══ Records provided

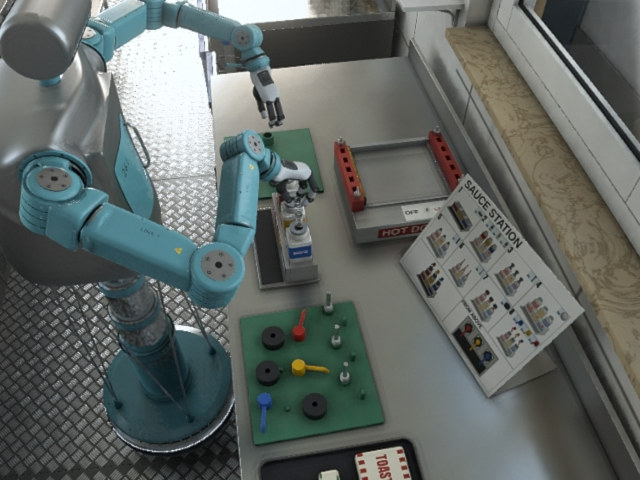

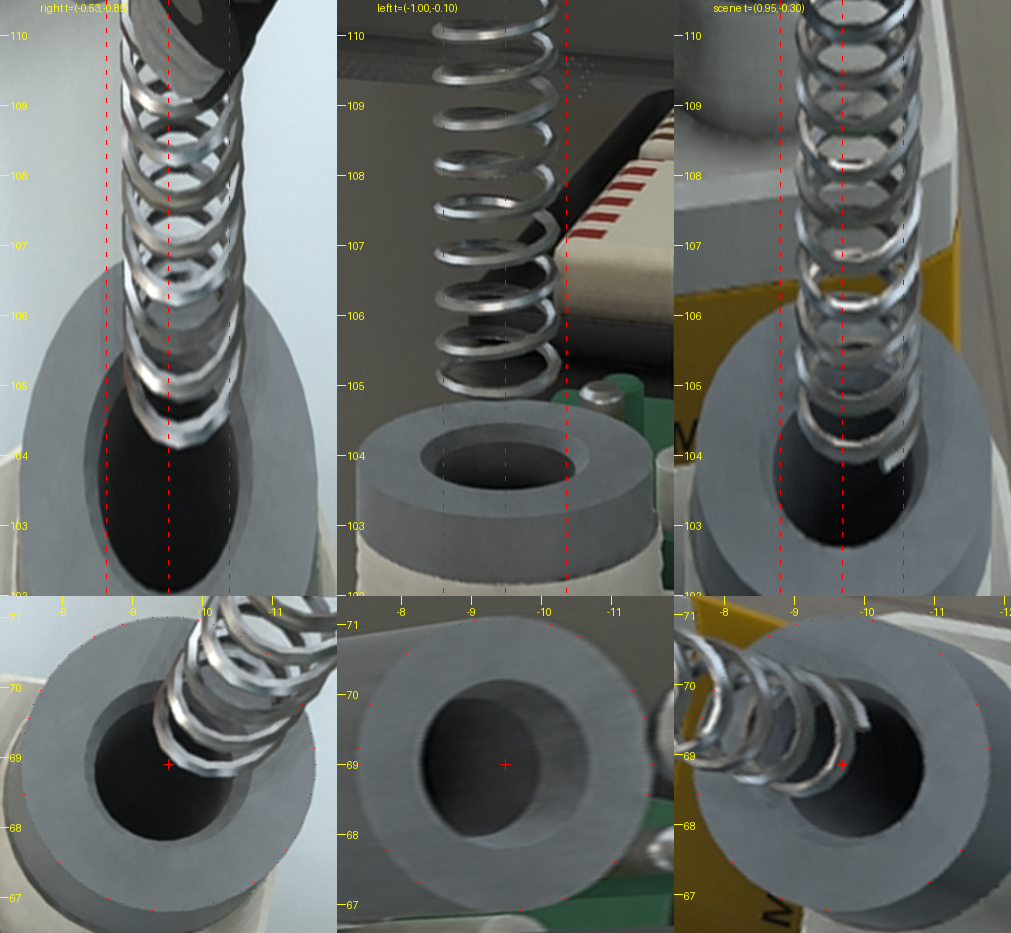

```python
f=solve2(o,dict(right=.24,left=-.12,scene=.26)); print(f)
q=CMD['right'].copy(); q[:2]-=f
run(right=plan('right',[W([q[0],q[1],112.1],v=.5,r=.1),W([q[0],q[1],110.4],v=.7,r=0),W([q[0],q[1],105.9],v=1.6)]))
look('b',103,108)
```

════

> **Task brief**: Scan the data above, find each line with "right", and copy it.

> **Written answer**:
f=solve2(o,dict(right=.24,left=-.12,scene=.26)); print(f)
q=CMD['right'].copy(); q[:2]-=f
run(right=plan('right',[W([q[0],q[1],112.1],v=.5,r=.1),W([q[0],q[1],110.4],v=.7,r=0),W([q[0],q[1],105.9],v=1.6)]))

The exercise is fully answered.